Vu l'ordonnance rendue le 18 mai 2025 à 15H36 par le magistrat du siège du tribunal judiciaire de Toulouse ordonnant le maintien au centre de rétention de :
[G] [V] [T]
né le 21 Août 2004 à [Localité 1] (TUNISIE)
de nationalité Tunisienne
Vu l'appel formé le 19 mai 2025 à 15 h 30 par courriel, par Me Karim AMARI, avocat au barreau de TOULOUSE,
A l'audience publique du 20 mai 2025 à 09h45, assisté de C.MESNIL, greffière placée avons entendu :
[G] [V] [T] non comparant
représenté par Me Karim AMARI, avocat au barreau de TOULOUSE
En l'absence du représentant du Ministère public, régulièrement avisé;
En l'absence du représentant de la PREFECTURE DU VAR régulièrement avisée;
avons rendu l'ordonnance suivante :
Exposé des faits
Vu les dispositions de l'article 455 du code de procédure civile et les dispositions du CESEDA,
Vu l'ordonnance du juge du tribunal judiciaire de Toulouse en date du 18 mai 2025 à 15h36 qui a joint les procédures, constaté la régularité de la procédure et ordonné la prolongation pour une durée de 26 jours de la rétention de M. [G] [V] [T] sur requête de la préfecture du VAR du 17 mai 2025 et de celle de l'étranger du 16 mai 2025 ;
Vu l'appel interjeté par M. [G] [V] [T] par courrier de son conseil reçu au greffe de la cour le 19 mai 2025 à 15h30, soutenu oralement à l'audience, auquel il convient de se référer en application de l'article 455 du code de procédure civile et aux termes duquel il sollicite l'infirmation de l'ordonnance et sa remise immédiate en liberté pour les motifs suivants :
- irrecevabilité de la requête compte tenu de l'absence de motivation de celle-ci
- insuffisance de motivation de l'arrêté de placement en rétention, défaut d'examen réel et sérieux de la situation de l'intéressé et erreur manifeste d'appréciation et absence de caractérisation de l'ordre public
Entendu les explications fournies par le conseil de l'appelant à l'audience du 20 mai 2025, l'intéressé ayant refusé catégoriquement de se lever et ne souhaitant pas sortir de sa chambre ;
Vu l'absence du préfet du Var, non représenté à l'audience ;
Vu l'absence du ministère public, avisé de la date d'audience, qui n'a pas formulé d'observation.
SUR CE :
Sur la recevabilité de l'appel
En l'espèce, l'appel est recevable pour avoir été fait dans les termes et délais légaux.

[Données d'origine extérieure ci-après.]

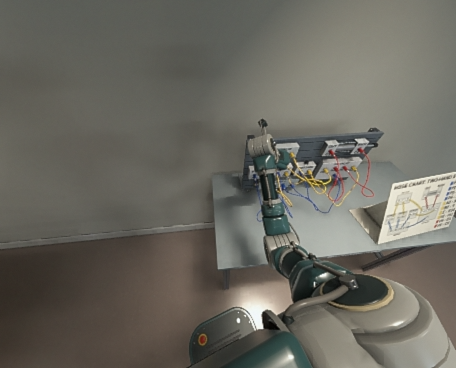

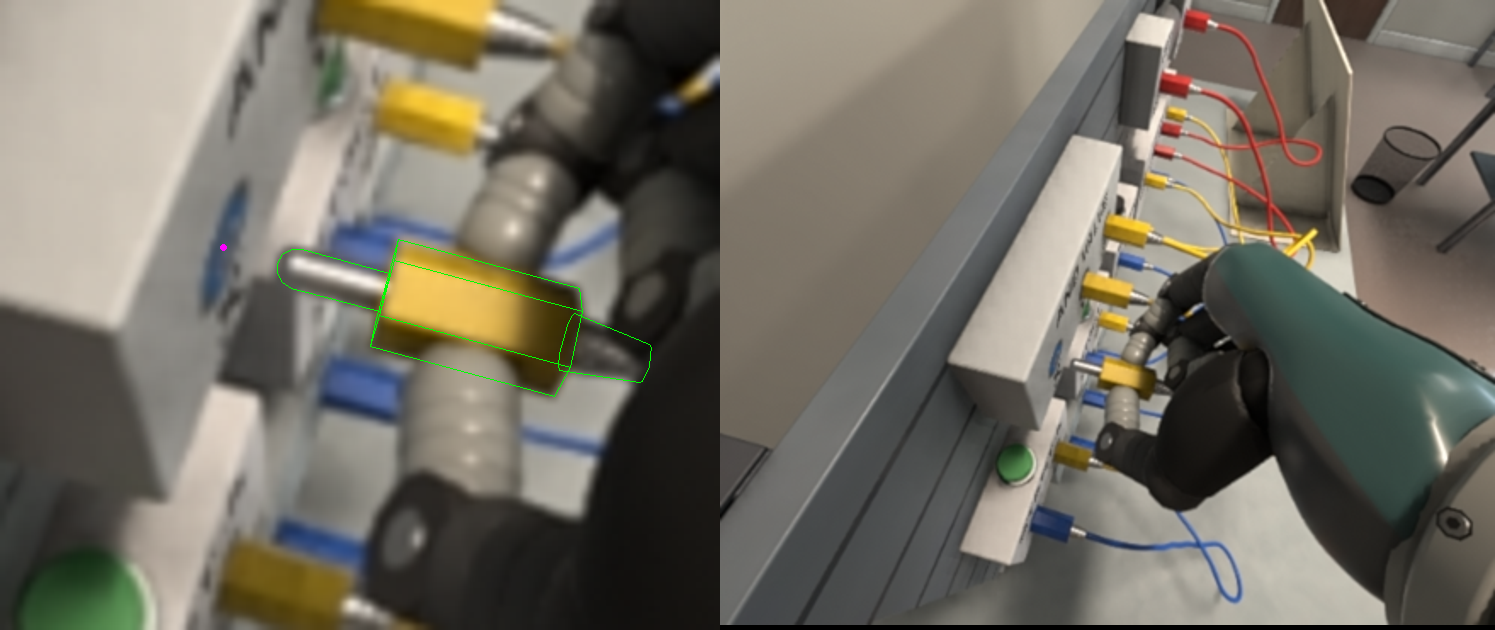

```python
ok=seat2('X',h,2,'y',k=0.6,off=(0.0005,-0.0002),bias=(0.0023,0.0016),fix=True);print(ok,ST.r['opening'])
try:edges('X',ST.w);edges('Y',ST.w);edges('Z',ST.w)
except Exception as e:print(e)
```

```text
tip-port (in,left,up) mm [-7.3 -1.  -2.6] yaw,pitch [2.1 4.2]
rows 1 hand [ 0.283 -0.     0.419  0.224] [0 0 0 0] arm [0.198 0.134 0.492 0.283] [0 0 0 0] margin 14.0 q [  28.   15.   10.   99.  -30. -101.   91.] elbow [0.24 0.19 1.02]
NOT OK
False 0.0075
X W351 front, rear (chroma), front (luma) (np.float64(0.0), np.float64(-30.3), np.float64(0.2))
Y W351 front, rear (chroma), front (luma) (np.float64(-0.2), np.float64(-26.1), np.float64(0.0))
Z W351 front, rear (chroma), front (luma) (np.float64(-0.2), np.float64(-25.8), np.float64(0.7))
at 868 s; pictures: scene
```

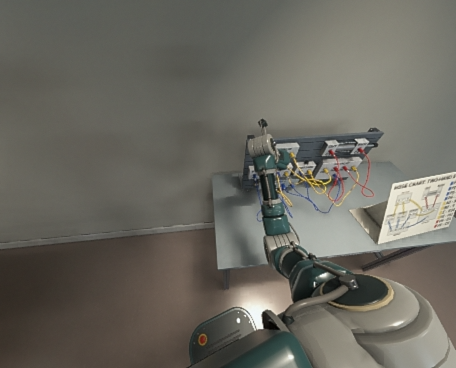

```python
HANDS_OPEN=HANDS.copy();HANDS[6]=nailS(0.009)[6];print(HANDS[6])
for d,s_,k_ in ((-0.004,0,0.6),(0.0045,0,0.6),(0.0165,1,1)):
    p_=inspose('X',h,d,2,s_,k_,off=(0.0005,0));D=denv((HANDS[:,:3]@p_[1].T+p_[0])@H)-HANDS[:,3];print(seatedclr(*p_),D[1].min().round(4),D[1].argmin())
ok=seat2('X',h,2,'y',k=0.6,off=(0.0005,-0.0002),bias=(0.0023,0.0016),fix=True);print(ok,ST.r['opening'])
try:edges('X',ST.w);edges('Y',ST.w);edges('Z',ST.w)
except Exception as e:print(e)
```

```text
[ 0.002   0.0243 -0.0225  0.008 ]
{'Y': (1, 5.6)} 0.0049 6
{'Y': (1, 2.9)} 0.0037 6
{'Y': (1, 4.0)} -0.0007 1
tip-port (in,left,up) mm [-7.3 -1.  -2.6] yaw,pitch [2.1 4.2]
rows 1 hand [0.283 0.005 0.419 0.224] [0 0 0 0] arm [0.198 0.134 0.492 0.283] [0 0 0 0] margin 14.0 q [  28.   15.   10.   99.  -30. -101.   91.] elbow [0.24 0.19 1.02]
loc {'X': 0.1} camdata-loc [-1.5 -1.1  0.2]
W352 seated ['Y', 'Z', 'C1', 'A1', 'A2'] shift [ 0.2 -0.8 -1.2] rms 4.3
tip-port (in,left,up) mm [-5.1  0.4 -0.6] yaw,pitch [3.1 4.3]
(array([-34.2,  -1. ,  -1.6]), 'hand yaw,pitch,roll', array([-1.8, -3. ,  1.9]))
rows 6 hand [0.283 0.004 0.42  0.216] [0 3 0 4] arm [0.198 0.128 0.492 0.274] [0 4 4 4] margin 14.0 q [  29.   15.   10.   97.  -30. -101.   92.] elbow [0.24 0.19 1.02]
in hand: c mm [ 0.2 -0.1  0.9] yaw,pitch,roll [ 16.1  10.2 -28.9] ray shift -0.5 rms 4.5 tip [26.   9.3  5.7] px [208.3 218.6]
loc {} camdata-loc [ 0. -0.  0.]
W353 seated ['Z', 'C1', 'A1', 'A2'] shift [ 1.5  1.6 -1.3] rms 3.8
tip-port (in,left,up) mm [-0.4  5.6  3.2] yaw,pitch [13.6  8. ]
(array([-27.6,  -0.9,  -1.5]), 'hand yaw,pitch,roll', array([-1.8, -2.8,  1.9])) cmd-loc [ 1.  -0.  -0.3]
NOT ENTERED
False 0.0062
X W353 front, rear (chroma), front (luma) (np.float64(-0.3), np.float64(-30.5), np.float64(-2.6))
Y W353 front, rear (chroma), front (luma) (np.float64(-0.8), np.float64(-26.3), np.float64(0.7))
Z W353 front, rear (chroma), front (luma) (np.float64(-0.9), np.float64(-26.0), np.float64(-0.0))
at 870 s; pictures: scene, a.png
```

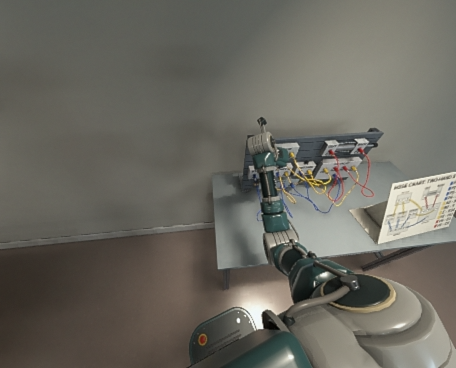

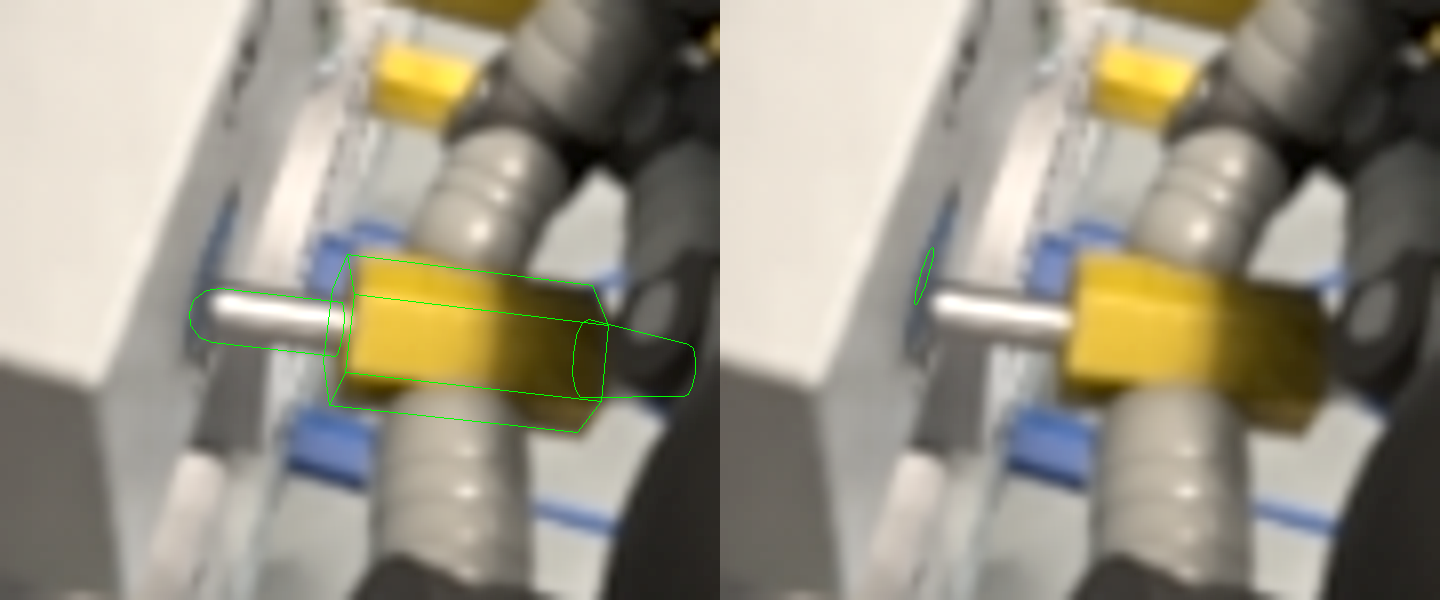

Sur la fin de non-recevoir
Aux termes des dispositions de l'article R 743-2 du CESEDA, la requête doit être motivée, datée et signée et accompagnée de toutes les pièces justificatives utiles, notamment une copie du registre prévu par l'article L. 744-2.
En l'espèce le conseil de l'intéressé estime que la requête n'est pas motivée : elle ne prend pas en compte la situation réelle de l'intéressé, et notamment le fait qu'il ait déclaré vivre en Espagne et qu'il soit parent d'enfant français.
En l'espèce la préfecture dans sa requête a évoqué les éléments suivants :
L'intéressé a fait l'objet d'une OQTF le 9 mai 2024 avec interdiction de retour notifiée le jour même.
Il ne pouvait le jour de son interpellation présenter un document d'identité ou de voyage en cours de validité.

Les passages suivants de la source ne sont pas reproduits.